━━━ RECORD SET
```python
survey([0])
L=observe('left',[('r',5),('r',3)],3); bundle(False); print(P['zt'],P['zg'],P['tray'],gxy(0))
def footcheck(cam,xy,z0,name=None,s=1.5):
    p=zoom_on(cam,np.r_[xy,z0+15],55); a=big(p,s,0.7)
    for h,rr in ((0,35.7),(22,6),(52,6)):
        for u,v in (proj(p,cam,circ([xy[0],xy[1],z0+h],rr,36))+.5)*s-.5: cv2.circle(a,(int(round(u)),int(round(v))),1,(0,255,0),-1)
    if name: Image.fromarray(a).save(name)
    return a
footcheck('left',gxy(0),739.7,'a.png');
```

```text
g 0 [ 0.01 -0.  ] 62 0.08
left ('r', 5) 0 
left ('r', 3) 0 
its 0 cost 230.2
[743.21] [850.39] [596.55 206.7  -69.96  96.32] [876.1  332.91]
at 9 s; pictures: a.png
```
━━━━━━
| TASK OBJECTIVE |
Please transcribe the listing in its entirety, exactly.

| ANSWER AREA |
```python
survey([0])
L=observe('left',[('r',5),('r',3)],3); bundle(False); print(P['zt'],P['zg'],P['tray'],gxy(0))
def footcheck(cam,xy,z0,name=None,s=1.5):
    p=zoom_on(cam,np.r_[xy,z0+15],55); a=big(p,s,0.7)
    for h,rr in ((0,35.7),(22,6),(52,6)):
        for u,v in (proj(p,cam,circ([xy[0],xy[1],z0+h],rr,36))+.5)*s-.5: cv2.circle(a,(int(round(u)),int(round(v))),1,(0,255,0),-1)
    if name: Image.fromarray(a).save(name)
    return a
footcheck('left',gxy(0),739.7,'a.png');
```

```text
g 0 [ 0.01 -0.  ] 62 0.08
left ('r', 5) 0 
left ('r', 3) 0 
its 0 cost 230.2
[743.21] [850.39] [596.55 206.7  -69.96  96.32] [876.1  332.91]
at 9 s; pictures: a.png
```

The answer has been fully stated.